Le Figaro – Lundi 2 et mardi 3 avril 1877

Cela n’a pas été une petite affaire que de transporter, au théâtre du Châtelet, la grande féerie de la Gaîté.

Les féeries qu’on a l’habitude d’exploiter au Châtelet ne comportent pas d’ordinaire un développement musical bien grand : de vieux couplets de vaudeville, une chanson nouvelle par-ci par-là, de maigres chœurs de sortie et des trémoli ingénieux en font tous les frais. Il a donc fallu, pour la reprise du Voyage dans la Lune, former des chœurs, un orchestre, sans compter une petite troupe féminine capable d’enlever sans fausses notes les polkas et les rondeaux. Grâce à M. Habay qui a dirigé avec beaucoup d’intelligence les études musicales, grâce à l’activité du directeur et de tout le personnel du Châtelet, on est arrivé, en fort peu de temps à un résultat excellent. Les chœurs du Châtelet notamment sont aussi bons que ceux de n’importe quel théâtre lyrique.
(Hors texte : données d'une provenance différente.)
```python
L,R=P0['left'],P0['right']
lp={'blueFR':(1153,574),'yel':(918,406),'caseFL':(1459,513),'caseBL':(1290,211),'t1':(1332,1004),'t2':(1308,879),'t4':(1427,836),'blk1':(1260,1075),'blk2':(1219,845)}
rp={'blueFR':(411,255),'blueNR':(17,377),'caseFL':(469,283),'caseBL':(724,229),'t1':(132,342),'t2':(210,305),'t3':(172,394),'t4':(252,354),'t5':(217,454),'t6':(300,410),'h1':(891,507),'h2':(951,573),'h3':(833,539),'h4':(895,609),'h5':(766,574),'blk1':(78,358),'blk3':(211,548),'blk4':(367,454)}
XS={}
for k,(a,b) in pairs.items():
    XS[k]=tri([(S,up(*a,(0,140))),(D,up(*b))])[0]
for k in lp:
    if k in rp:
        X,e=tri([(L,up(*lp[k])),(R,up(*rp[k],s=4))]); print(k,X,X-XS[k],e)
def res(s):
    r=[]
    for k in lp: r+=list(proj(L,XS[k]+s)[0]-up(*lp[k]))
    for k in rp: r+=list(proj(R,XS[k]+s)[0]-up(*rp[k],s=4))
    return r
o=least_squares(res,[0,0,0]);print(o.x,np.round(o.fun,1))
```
Les principaux interprètes du Voyage dans la lune sont les mêmes que ceux de la création.

Zulma Bouffar, Christian, Habay, Tissier ont repris leurs rôles. On a même retrouvé au Châtelet le fameux savant sourd et gâteux de l’Observatoire : M. Colleuille, et le poète-lauréat de la lune : le géant Chevallier.

Vous vous rappelez peut-être le rôle de ce géant ?

Il consiste à entrer gravement, à s’incliner devant le roi de la lune, à lui baiser la main et à dire : « Merci, grand roi ! »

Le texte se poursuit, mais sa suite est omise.